As the industry has grown, it has also become less successful, and some contraction could be just what it needs to get back on track.
How do I know we have reached peak private equity? Because it has become the primary villain of the US economy — responsible for the high cost of everything from housing to health care. Many of the criticisms are unfair, as the presence of private equity investment is often a symptom rather than a cause of a struggling market or business. But the industry has gotten very large in recent years, and with lower returns, higher interest rates and changes in the way many large universities invest, it seems that private equity has peaked.
To which I say: This isn’t necessarily a bad thing. PE serves an important function, but as it has grown it has also become less successful, and some contraction could be just what it needs to get back on track.

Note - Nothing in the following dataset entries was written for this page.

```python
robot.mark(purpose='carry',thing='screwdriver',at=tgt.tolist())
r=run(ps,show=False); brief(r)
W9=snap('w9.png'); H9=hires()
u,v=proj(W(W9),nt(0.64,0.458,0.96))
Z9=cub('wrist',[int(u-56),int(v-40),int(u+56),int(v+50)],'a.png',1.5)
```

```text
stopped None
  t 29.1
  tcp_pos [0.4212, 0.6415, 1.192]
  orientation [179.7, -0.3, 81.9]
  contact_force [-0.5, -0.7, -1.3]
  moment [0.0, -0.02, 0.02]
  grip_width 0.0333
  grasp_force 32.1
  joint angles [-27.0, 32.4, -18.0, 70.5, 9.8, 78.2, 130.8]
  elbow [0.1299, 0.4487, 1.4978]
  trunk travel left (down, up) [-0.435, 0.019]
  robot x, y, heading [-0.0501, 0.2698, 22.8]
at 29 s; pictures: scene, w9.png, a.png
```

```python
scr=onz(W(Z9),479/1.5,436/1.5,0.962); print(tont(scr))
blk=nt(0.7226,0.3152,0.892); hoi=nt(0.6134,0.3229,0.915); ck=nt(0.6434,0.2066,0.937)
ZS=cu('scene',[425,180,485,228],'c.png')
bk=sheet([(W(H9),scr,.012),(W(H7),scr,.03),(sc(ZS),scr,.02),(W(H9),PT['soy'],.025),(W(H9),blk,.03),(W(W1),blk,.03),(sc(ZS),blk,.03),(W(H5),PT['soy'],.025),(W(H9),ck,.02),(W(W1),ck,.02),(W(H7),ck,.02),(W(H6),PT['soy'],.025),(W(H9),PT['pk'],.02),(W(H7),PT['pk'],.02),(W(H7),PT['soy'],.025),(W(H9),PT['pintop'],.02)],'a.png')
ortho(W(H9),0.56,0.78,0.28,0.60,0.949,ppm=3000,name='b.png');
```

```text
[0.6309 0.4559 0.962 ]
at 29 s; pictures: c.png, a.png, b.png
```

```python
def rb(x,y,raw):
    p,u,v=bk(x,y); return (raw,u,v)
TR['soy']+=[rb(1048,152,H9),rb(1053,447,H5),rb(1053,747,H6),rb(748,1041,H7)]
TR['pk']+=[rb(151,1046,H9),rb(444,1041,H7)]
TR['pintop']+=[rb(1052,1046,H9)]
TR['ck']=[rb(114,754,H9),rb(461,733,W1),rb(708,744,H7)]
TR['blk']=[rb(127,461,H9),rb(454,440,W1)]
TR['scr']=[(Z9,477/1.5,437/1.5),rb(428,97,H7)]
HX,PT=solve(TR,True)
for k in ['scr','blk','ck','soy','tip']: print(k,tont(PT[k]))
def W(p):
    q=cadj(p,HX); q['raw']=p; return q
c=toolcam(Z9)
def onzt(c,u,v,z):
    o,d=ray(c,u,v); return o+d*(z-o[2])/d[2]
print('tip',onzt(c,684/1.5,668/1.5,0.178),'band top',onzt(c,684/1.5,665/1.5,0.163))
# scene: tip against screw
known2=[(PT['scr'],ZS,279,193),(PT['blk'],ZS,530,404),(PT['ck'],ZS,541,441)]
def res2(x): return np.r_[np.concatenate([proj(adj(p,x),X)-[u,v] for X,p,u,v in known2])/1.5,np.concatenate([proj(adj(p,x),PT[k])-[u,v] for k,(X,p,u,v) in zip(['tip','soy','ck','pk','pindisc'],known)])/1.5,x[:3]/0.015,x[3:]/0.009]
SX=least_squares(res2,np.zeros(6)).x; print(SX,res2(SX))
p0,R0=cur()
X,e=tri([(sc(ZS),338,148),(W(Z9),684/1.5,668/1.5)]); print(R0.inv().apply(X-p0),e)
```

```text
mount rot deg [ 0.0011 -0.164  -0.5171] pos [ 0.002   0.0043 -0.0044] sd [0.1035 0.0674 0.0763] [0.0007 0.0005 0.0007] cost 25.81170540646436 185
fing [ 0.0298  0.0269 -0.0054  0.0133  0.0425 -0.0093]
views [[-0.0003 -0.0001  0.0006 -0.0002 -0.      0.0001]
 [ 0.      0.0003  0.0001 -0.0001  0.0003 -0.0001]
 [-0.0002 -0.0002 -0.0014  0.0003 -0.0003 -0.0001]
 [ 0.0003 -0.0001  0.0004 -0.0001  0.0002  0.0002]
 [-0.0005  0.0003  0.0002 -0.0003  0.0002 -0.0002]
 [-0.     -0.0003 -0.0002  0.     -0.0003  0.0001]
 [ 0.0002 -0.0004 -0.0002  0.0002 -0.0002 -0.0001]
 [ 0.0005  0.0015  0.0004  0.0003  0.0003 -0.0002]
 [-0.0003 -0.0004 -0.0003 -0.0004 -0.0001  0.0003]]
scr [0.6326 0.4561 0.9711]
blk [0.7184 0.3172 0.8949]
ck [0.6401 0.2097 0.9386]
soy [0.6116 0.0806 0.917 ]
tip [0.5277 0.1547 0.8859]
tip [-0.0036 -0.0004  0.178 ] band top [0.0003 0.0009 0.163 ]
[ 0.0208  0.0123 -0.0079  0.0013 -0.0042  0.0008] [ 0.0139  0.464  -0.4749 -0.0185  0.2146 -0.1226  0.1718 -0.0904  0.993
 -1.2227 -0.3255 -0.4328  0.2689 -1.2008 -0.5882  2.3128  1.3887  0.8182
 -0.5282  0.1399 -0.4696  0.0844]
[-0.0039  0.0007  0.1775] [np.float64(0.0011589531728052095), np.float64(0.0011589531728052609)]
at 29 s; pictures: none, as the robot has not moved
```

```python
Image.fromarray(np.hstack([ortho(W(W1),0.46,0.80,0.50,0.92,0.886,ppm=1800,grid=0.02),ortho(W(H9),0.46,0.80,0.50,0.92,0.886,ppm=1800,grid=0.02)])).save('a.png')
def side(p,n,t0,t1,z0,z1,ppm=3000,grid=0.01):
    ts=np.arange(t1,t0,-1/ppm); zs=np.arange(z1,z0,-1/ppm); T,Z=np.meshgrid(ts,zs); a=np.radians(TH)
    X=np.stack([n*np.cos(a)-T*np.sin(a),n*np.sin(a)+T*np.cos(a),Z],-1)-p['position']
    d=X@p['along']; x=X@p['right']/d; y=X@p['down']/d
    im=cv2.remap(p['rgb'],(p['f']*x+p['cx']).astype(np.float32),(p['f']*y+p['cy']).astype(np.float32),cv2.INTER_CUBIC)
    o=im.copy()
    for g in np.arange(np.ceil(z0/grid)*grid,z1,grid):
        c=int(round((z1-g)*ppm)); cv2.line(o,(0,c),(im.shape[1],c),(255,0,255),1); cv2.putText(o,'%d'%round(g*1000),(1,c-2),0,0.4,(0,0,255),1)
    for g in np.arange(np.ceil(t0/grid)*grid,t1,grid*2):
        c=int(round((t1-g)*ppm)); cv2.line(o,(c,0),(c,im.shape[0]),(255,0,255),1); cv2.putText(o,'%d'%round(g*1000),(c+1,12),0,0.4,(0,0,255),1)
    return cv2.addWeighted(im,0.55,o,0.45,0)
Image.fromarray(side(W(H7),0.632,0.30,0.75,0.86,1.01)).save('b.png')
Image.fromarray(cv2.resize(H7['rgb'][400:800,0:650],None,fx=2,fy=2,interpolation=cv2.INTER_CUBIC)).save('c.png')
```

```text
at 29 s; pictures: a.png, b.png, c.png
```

In 2003, private equity made up less than 4% of equity markets. Now it’s more than 10%. Assets under management grew exponentially during the 2010s and are now more than $5 trillion. The growth has many explanations: The low-rate environment increased demand for better-yielding assets. Public pension plans needed assets that offered a high and consistent return. Low interest rates also made PE more profitable, because buyout funds depend on leverage. And part of it was just vibes. Pioneering investor David Swensen, who managed Yale’s endowment, made private assets central to his investment strategy because there are some advantages to less liquid assets, and other institutional endowments followed suit.
Continue reading the entire piece here at Bloomberg Opinion (paywall)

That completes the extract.